For a moment, I thought the jet lag may have been making me loopy. “2026 is the year of climate adaptation,” the radio ad blasted as I sat in a ride share vehicle. “Take action to protect you and your community.”
In the U.S., government leaders have seemingly abandoned forward thinking messaging on climate change. Traveling to Singapore for Ecosperity, the closest thing the country has to a climate week, felt like going back in time. Business and finance leaders spoke vocally about their investments in emissions reduction, government officials touted climate policy efforts, and scientists urged action to prevent the worst effects of rising global temperatures.

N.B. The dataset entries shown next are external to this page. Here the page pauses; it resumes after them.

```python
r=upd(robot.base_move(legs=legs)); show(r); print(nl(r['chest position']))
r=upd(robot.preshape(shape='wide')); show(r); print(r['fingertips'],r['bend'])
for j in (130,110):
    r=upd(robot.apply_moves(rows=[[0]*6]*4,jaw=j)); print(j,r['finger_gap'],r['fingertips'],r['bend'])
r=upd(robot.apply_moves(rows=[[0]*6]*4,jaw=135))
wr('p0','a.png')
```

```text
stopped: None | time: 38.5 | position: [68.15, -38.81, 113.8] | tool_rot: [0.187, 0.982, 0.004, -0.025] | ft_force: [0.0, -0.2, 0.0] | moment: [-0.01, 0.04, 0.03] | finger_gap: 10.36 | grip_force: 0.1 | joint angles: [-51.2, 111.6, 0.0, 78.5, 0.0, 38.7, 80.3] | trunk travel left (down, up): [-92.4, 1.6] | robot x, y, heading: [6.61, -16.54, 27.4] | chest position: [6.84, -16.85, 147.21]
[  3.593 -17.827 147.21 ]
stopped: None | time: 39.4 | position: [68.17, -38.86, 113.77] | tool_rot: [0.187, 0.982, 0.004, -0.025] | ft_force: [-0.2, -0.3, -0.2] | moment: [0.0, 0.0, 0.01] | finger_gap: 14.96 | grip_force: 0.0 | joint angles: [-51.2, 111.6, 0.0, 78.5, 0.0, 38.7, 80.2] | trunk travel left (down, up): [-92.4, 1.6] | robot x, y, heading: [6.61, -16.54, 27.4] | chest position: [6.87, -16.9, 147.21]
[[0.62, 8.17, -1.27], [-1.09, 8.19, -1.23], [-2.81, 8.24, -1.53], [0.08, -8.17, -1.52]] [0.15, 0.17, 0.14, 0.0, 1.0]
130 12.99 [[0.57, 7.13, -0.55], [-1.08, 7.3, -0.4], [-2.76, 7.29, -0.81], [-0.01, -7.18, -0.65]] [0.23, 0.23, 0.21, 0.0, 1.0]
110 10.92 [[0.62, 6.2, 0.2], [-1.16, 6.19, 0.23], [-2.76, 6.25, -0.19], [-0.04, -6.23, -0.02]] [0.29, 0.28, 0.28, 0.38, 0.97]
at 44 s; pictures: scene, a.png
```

But it also felt like a glimpse into a possible future. Nascent financing models, including carbon markets, are being scaled to fund the transition, helping unleash on-the-ground investment in clean technologies. And new methods of adaptation are eagerly being adopted as the effects of climate change are already affecting lives and livelihoods. Critically, the moralizing over climate change is gone. Instead, the conversation here sounds much more pragmatic.
The war in the Gulf “makes the case for renewable energy even stronger, not just as a climate solution, but as a pathway to greater energy security, resilience, and long-term strategic competitiveness,” Dilhan Pillay, the CEO of Temasek Holdings, Singapore’s state-owned investment firm, told Ecosperity attendees.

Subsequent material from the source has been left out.